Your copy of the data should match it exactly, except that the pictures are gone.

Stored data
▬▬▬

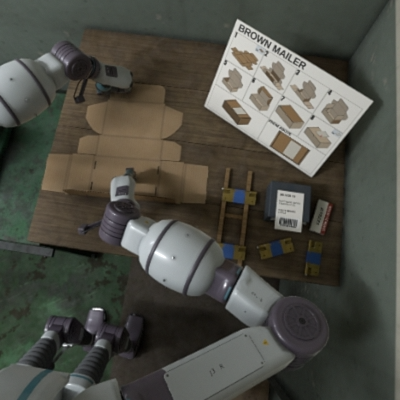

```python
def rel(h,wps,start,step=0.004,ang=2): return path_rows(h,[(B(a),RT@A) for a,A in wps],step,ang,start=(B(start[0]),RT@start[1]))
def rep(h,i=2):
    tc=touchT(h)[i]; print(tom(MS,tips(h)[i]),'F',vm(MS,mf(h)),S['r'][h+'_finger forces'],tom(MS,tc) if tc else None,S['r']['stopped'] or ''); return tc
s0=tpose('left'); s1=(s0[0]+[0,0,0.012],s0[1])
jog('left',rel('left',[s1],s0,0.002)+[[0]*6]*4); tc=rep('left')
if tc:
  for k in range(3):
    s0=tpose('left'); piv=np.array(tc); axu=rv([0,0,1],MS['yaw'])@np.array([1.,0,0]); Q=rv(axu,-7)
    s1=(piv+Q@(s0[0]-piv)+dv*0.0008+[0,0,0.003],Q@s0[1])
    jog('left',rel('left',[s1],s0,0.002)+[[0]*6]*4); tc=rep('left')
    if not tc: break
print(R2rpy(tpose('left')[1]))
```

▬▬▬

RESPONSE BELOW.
```python
def rel(h,wps,start,step=0.004,ang=2): return path_rows(h,[(B(a),RT@A) for a,A in wps],step,ang,start=(B(start[0]),RT@start[1]))
def rep(h,i=2):
    tc=touchT(h)[i]; print(tom(MS,tips(h)[i]),'F',vm(MS,mf(h)),S['r'][h+'_finger forces'],tom(MS,tc) if tc else None,S['r']['stopped'] or ''); return tc
s0=tpose('left'); s1=(s0[0]+[0,0,0.012],s0[1])
jog('left',rel('left',[s1],s0,0.002)+[[0]*6]*4); tc=rep('left')
if tc:
  for k in range(3):
    s0=tpose('left'); piv=np.array(tc); axu=rv([0,0,1],MS['yaw'])@np.array([1.,0,0]); Q=rv(axu,-7)
    s1=(piv+Q@(s0[0]-piv)+dv*0.0008+[0,0,0.003],Q@s0[1])
    jog('left',rel('left',[s1],s0,0.002)+[[0]*6]*4); tc=rep('left')
    if not tc: break
print(R2rpy(tpose('left')[1]))
```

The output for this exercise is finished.